After overhearing her discussing her revelation with Sidney, Jesse rejects Sara. Karissa's mother confronts her at a party, confessing how much she herself struggled as a single mother and imploring Karissa not to make the same mistake. At the party, Sara attempts to reconcile with Jesse, but he is adamant about not continuing their relationship or being present in their child's life. Devastated, Sara binge-drinks and nearly succumbs to alcohol poisoning, but later reconciles with her parents. Lorraine convinces the school council to keep her on board, and begins advocating for them to provide birth control and encourage abstinence.
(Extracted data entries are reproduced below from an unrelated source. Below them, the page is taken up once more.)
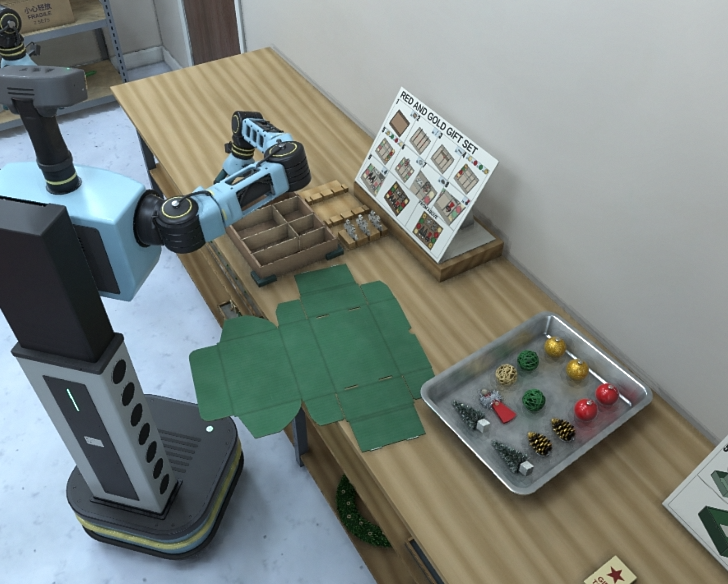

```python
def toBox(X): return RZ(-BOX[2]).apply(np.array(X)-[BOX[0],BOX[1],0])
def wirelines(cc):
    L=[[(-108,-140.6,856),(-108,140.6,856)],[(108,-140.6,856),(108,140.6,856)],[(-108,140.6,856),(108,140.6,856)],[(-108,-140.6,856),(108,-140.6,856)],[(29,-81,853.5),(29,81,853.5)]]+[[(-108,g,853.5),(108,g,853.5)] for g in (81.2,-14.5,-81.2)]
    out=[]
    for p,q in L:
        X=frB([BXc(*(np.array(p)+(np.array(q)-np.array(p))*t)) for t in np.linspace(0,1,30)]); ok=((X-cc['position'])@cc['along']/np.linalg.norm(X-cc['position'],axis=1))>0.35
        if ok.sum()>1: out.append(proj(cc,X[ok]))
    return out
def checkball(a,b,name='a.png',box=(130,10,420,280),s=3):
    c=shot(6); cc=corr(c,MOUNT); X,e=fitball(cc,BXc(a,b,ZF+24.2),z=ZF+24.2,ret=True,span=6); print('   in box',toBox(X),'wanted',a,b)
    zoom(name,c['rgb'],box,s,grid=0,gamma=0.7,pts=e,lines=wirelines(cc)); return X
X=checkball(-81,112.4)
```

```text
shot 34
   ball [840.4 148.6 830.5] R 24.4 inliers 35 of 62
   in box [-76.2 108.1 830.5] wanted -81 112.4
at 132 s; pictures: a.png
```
In an epilogue, Sidney reveals that the principal resigned, and that the daycare is full, surmising that most girls have left the school in search of a better daycare. She encourages parents to be particular when advising their children about love, family, and relationships, and wishes the new mothers luck. Rose has become a reluctant mother and is shunned by the rest of her family for her teen pregnancy. During the final months of her pregnancy, Sara sees Jesse with his new girlfriend and begins to regret having become pregnant so young, lamenting the future she could have had with Jesse. The film concludes with Sara happily raising her daughter with the support of her parents.

==Cast==
- Thora Birch as Sidney Bloom
- Madisen Beaty as Sara Dougan
- David Clayton Rogers as Brady Leary
- Max Ehrich as Jesse Moretti
- James McCaffrey as Michael Dougan
- Camryn Manheim as Nurse Kim Daly
- Nancy Travis as Lorraine Dougan
- Michelle DeFraites as Karissa
- Jenna Leigh Hall as Iris
- Erin Frederic as Kathleen Kingsbury; the Reporter
- Kelly Heyer as Rose
- Tim Powell as Principal Bachman
- Ben Winchell as Troy

==Production==
The film uses actual news footage from the time of the story, including footage of Gloucester's then-mayor Carolyn Kirk accusing school principal Bachman of giving unverified information to Time magazine.

The performance of The Pregnancy Pact instigated the making of The Pregnancy Project, written by Teena Booth, who also co-wrote The Pregnancy Pact along with Pam Davis.

==Reception==
It received a modest review in Variety, whose reviewer had rather seen the producers "developing an original story or more closely adhering to the one that motivated it". The family-oriented Common Sense Media gave 3 stars out of 5, citing that the movie could be a useful conversation starter between parents and teenagers.

Of the two hundred and fourteen Lifetime Original Movies released up to 2011, The Pregnancy Pact was ranked as the fourth highest rated movie on Lifetime television.